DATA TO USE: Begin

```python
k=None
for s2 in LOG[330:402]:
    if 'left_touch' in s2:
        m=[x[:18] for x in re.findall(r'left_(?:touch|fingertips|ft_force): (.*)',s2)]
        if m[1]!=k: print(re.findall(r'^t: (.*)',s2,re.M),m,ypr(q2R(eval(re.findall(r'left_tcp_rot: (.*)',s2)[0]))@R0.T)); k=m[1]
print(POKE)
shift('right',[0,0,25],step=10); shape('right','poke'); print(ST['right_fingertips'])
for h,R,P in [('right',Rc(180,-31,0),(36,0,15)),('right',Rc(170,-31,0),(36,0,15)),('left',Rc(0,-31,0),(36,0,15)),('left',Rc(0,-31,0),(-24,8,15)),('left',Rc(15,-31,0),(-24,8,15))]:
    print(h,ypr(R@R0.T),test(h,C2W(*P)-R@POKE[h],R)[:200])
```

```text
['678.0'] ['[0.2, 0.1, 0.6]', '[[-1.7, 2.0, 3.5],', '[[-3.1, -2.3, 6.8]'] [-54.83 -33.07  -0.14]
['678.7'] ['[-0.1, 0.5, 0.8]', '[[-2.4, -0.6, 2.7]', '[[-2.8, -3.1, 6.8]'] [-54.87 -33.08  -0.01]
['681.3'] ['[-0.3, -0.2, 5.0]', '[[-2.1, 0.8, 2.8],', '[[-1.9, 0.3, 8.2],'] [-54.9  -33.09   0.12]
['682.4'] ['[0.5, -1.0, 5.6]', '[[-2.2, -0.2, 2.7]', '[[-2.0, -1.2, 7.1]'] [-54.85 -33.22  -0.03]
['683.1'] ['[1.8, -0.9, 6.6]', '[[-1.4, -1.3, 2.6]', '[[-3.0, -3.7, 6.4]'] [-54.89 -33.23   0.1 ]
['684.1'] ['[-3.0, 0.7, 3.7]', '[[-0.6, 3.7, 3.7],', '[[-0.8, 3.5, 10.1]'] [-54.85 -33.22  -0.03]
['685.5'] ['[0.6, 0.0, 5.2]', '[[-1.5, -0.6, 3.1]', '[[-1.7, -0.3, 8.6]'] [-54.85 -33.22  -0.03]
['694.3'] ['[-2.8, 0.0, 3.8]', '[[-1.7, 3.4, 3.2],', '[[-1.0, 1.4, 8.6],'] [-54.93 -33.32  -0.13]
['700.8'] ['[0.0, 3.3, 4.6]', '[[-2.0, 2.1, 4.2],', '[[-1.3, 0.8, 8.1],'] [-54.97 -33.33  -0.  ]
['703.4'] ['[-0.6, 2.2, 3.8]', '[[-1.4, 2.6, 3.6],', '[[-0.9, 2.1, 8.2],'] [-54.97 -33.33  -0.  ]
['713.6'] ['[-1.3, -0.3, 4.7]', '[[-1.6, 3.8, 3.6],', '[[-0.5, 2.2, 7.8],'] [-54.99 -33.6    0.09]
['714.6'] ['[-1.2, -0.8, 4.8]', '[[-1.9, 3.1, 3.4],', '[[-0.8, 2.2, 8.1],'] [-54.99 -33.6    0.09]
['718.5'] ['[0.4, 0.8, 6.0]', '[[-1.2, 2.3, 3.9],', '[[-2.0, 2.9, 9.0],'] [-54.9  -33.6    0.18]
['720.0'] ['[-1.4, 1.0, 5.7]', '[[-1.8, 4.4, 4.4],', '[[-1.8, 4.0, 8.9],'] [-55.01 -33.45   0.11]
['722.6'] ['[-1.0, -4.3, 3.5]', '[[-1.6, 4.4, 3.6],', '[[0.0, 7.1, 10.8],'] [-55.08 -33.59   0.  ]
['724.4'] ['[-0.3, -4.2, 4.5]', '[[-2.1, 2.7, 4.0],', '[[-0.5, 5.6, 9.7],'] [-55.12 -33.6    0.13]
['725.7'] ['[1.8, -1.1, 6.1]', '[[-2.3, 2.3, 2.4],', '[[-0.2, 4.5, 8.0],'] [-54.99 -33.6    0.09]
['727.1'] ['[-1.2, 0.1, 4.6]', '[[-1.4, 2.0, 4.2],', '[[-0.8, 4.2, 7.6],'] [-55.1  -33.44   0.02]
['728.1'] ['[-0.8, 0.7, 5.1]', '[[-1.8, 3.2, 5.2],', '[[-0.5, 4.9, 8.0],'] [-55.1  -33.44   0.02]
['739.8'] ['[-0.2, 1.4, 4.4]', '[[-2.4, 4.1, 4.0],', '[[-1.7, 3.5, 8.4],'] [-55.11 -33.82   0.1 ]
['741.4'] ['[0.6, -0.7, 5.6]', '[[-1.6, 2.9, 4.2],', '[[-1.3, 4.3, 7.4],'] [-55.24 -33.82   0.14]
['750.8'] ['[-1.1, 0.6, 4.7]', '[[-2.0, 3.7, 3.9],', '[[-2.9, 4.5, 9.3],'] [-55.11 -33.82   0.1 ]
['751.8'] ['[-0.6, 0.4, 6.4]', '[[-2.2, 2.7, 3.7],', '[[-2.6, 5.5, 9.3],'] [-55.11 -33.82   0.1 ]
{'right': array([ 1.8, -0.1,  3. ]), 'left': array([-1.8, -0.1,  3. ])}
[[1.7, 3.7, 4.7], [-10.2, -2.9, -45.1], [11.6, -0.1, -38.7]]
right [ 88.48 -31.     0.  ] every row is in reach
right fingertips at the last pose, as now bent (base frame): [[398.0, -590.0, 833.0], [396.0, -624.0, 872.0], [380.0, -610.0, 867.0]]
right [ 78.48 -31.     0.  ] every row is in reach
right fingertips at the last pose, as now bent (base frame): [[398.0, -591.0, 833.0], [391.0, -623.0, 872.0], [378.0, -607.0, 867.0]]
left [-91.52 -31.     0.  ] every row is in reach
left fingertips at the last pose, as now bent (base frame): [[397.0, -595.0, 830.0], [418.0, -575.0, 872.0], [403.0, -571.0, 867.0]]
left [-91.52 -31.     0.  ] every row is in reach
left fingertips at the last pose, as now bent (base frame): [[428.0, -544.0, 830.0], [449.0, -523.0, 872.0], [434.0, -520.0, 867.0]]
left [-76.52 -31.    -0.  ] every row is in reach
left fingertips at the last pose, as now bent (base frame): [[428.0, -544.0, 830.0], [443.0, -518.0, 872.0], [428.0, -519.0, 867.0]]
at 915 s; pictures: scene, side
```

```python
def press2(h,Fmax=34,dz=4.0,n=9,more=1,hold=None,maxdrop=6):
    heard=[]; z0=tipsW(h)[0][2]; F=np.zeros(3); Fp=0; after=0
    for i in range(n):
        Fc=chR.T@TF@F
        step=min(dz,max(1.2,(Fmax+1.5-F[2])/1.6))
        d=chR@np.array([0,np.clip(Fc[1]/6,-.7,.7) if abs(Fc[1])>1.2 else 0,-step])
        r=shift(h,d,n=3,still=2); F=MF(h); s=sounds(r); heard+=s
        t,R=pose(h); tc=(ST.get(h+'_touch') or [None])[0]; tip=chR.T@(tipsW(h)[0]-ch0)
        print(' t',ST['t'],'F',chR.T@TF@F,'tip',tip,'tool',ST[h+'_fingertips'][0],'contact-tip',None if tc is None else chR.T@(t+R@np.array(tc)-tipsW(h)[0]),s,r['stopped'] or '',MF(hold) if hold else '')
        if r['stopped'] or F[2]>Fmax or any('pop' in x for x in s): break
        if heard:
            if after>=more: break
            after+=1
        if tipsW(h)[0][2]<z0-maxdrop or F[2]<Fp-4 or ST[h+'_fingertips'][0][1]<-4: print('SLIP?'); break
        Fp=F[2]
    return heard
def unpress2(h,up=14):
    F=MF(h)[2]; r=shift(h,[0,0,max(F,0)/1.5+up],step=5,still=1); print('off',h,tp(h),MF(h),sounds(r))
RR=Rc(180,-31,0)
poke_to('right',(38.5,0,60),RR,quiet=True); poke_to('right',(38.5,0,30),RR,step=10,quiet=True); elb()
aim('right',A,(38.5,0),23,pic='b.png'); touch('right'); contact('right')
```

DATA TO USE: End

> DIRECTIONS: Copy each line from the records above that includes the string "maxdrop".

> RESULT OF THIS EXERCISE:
def press2(h,Fmax=34,dz=4.0,n=9,more=1,hold=None,maxdrop=6):
        if tipsW(h)[0][2]<z0-maxdrop or F[2]<Fp-4 or ST[h+'_fingertips'][0][1]<-4: print('SLIP?'); break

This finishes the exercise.